Today we’re going to hit some of my favorite loads for deer rifles. Please, assume the loads listed are MAXIMUM and remember to start your experimentation below the loads listed on the following page, they were safe in my rifles but since we have no control over your loading technique we can assume no liability for your handloading.
I have not listed loads for several calibers that I have used for deer, simply because they are “specialty” loads, that is, loads for calibers I carry in guns that are capable of double duty for small game and deer if the shooter is up to it, meaning the loads/rifles must be used only in exceptional circumstances when certain shots at certain ranges present themselves. I am not going to recommend that the average shooter use the .38 Special as a deer round, but I know that if I’m using my low-wall during deer season trying to get a few squirrels for the pot and a deer gives me the right shot at the right range, I have no qualms about using the caliber on it. I’ve seen me do it.
Likewise, the load listed for the .45/70 will work in most any replica or original gun, it is very mild pressure-wise, and will prove to any reasonable shooter that it is adequate for any deer up to 100 yards with the right placement of the shot. Adequate, indeed, for just about anything that walks the earth if the shooter is cool and takes the proper shot; no, it would not be my first choice for grizzly, but if pressed I believe it would kill the biggest one on earth at close range with the bullet in the right spot.
There are other .45/70 loads for more modern rifles at more than twice the pressure of the one listed but I know that this load will kill any deer with a reasonable hit under 100 yards every time. If you don’t think it powerful enough, try shooting it at a target on a six-inch by six-inch treated wood post or the telephone pole of your choice; I don’t think there walks a deer that can stop it!
We can argue all day about what is the best deer caliber and my feelings have always been that the best deer caliber is the one you can shoot with confidence, loaded with a bullet made for deer at the velocity of your round at the range of your shot.

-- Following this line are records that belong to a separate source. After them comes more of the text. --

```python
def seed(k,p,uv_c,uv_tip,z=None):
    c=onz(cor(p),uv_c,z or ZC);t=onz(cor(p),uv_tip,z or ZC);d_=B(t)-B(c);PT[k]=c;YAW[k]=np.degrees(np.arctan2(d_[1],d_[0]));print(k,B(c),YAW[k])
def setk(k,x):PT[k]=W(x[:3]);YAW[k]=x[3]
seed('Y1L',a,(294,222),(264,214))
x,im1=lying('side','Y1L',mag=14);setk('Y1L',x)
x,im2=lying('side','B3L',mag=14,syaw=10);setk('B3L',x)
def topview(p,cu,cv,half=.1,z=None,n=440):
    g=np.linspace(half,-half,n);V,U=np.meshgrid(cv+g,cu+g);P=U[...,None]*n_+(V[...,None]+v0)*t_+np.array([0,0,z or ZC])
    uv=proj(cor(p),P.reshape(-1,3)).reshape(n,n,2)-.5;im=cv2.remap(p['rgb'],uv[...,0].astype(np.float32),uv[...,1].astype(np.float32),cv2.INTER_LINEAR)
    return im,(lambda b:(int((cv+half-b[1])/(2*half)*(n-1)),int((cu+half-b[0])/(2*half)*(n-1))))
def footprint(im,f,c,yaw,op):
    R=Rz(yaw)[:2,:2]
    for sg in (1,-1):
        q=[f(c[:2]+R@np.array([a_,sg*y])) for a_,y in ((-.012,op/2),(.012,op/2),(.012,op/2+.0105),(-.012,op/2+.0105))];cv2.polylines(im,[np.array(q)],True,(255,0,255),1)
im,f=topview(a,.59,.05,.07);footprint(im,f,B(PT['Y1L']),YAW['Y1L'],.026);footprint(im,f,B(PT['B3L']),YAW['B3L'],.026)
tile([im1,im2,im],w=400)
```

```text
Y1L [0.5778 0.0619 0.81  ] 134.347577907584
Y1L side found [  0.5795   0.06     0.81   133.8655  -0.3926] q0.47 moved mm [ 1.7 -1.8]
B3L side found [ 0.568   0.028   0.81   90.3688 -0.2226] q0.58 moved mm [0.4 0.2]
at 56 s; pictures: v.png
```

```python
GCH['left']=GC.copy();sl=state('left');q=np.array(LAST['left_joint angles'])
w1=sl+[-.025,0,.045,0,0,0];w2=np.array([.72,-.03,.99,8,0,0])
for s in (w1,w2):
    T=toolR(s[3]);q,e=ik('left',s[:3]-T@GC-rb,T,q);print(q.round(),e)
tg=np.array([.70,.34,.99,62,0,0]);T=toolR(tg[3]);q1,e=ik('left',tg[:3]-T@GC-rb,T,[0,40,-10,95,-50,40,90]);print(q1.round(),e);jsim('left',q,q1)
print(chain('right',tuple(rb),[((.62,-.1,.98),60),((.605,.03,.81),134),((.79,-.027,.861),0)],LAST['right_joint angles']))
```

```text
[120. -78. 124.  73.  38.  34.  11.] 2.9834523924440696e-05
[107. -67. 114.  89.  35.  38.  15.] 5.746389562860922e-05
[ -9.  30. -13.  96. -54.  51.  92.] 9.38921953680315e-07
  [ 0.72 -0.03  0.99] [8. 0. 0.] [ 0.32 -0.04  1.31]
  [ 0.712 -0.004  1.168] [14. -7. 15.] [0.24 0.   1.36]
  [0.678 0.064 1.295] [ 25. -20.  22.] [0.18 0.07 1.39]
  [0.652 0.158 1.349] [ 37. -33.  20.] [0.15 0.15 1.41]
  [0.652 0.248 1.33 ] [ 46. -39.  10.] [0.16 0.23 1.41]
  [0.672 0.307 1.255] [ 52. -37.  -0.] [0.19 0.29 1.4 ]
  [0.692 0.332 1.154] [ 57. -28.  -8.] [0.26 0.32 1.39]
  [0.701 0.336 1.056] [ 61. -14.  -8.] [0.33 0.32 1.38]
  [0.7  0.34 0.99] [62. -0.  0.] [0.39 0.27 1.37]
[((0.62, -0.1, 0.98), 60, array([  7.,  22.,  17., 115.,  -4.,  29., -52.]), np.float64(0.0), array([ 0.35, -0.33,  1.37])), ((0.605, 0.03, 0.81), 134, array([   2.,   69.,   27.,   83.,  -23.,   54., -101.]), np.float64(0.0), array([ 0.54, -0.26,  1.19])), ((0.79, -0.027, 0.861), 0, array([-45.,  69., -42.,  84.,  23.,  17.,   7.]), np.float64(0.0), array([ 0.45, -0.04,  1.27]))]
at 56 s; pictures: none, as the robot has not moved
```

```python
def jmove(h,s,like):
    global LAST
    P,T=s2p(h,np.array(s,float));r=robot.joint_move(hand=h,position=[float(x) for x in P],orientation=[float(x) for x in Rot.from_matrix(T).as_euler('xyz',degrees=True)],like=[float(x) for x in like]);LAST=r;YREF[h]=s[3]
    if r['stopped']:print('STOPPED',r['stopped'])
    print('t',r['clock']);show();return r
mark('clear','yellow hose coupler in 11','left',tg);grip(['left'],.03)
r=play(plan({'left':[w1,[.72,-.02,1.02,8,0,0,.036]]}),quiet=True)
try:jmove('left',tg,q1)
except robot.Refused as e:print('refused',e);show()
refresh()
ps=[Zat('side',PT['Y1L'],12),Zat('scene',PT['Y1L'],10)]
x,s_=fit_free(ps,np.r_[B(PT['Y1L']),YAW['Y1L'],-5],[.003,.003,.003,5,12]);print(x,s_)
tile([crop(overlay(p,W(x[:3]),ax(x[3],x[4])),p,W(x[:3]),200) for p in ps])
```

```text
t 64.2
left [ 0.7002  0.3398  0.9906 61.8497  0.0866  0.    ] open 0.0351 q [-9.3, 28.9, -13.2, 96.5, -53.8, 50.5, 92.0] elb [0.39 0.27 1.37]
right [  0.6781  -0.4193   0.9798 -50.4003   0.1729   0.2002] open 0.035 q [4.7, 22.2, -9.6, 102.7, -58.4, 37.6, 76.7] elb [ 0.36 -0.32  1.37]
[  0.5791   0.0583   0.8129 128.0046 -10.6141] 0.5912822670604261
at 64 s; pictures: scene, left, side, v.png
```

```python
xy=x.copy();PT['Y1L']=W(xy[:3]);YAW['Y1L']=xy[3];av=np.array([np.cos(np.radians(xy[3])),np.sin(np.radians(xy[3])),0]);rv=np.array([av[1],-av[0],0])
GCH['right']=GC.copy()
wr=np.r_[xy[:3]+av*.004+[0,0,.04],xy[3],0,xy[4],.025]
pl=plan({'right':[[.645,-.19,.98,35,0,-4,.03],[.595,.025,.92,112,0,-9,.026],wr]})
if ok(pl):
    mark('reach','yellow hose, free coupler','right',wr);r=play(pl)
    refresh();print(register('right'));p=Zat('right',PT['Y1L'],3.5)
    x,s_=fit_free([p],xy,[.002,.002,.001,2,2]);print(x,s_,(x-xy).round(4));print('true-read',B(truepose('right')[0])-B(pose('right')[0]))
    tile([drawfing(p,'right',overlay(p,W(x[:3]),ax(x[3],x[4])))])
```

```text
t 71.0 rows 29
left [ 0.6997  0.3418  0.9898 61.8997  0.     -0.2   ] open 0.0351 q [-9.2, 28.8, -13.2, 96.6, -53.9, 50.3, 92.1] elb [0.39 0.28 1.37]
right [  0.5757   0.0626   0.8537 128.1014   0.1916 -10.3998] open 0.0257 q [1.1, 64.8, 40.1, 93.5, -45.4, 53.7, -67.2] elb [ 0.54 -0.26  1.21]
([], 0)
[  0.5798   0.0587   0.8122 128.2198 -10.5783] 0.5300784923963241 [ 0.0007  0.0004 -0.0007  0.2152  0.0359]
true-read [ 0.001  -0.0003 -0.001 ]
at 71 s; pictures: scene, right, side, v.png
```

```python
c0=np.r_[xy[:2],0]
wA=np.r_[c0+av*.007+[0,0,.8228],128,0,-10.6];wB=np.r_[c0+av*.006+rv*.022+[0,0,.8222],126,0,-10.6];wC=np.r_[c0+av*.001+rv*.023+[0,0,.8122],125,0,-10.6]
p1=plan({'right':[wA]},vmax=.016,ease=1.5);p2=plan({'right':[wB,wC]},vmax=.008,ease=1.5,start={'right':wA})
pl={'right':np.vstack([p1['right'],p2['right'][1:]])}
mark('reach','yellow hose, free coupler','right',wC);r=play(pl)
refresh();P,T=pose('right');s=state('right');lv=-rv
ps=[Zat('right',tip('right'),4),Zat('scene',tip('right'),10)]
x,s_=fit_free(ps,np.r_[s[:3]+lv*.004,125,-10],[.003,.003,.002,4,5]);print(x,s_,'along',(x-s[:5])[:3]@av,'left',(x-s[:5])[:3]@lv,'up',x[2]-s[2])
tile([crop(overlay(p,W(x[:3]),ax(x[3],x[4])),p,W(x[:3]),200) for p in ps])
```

High-velocity, rapid or controlled expansion, pointed, flat, round nose, big diameter or small, none of it matters a bit if the bullet does not go into the right spot. Our choice of caliber and bullet should be circumstance-driven; for the youngster, under 100 yards (remember that over 90 percent of all deer are killed under 100 yards) a shootable round like the .30/30, .357 or .44 Magnums, .243, 6mm, 7×57, .260 Remington or 7-08 will do fine, if the kid can place the bullet with confidence.
For the adult that most often has the opportunity to shoot longer range most of these will be inadequate to his or her needs, although the .243, 6mm, 7X57 and the 7-08 can easily do it to 300 yards. It is common sense, really; the argument of one over another without the consideration of circumstances is a waste of breath.
It used to sicken me, when working at a check station during the deer season, to listen to a nimrod that wounded and lost a deer because he armed himself with a caliber that he thought would make up for his ineptitude in shooting, something that because of the speed it spat out the bullet or the size and weight of the projectile he believed would kill like the stroke of Thor with any kind of a hit.
Unfortunately those folks are still with us, those that still take to the deer woods with a rifle they have fired only a few times, and I see it regularly even now, especially with muzzleloaders. There is no substitute for practice, no matter what you heard or saw on TV from the latest “Pro-Team” hunter.
In handloading and hunting, as with all shooting, start sensibly, act reasonably and practice, and you will be successful.
There are some great resources on the internet for the handloader. Stay with the established and well-known sources, such as the powder and bullet manufacturers, and you will find that “one load” that makes your firearm the king of the deer-getters. Always keep it safe first, approach your handloading in a meticulous and careful manner, and check everything twice. Experiment and don’t be afraid to try new things; you just may surprise yourself.